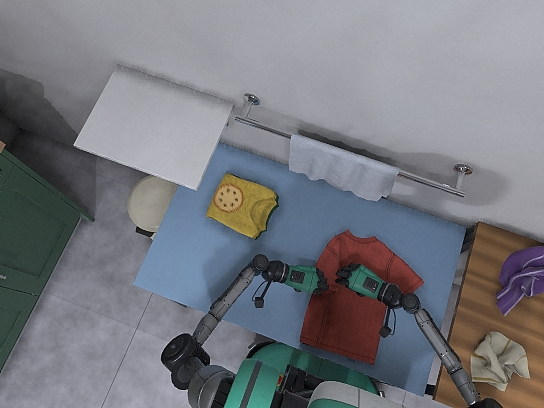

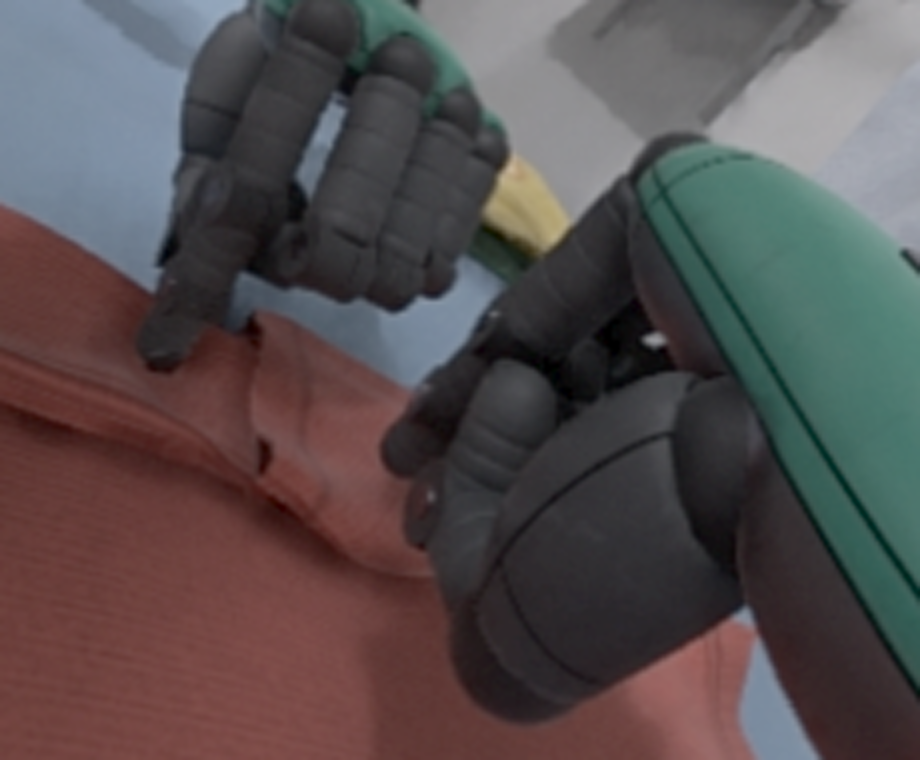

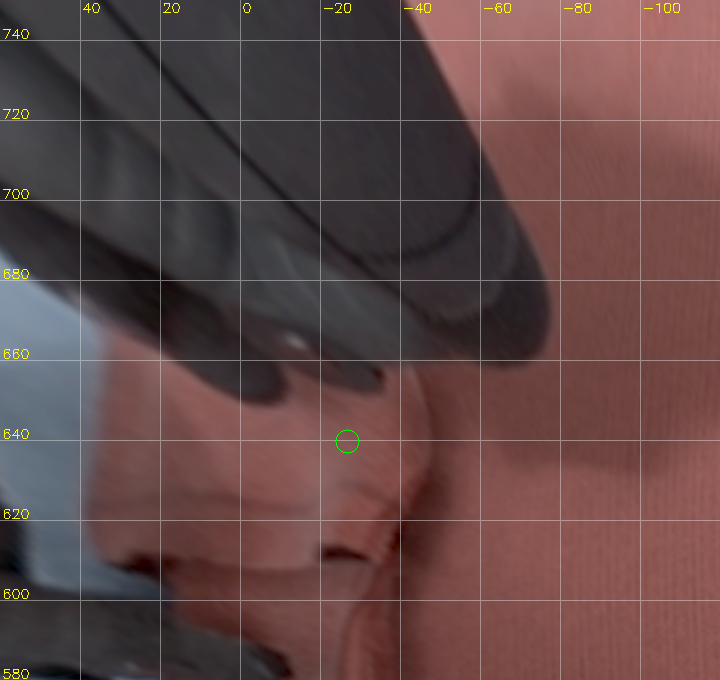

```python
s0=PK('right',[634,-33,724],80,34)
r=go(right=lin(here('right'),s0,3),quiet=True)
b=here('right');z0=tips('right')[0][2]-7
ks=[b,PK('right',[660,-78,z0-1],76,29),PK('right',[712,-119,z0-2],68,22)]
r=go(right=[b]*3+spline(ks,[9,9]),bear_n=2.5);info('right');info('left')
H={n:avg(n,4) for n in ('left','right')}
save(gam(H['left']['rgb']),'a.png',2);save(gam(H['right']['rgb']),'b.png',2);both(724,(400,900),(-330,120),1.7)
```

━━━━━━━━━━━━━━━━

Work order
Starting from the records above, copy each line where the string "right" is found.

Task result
s0=PK('right',[634,-33,724],80,34)
r=go(right=lin(here('right'),s0,3),quiet=True)
b=here('right');z0=tips('right')[0][2]-7
ks=[b,PK('right',[660,-78,z0-1],76,29),PK('right',[712,-119,z0-2],68,22)]
r=go(right=[b]*3+spline(ks,[9,9]),bear_n=2.5);info('right');info('left')
H={n:avg(n,4) for n in ('left','right')}
save(gam(H['left']['rgb']),'a.png',2);save(gam(H['right']['rgb']),'b.png',2);both(724,(400,900),(-330,120),1.7)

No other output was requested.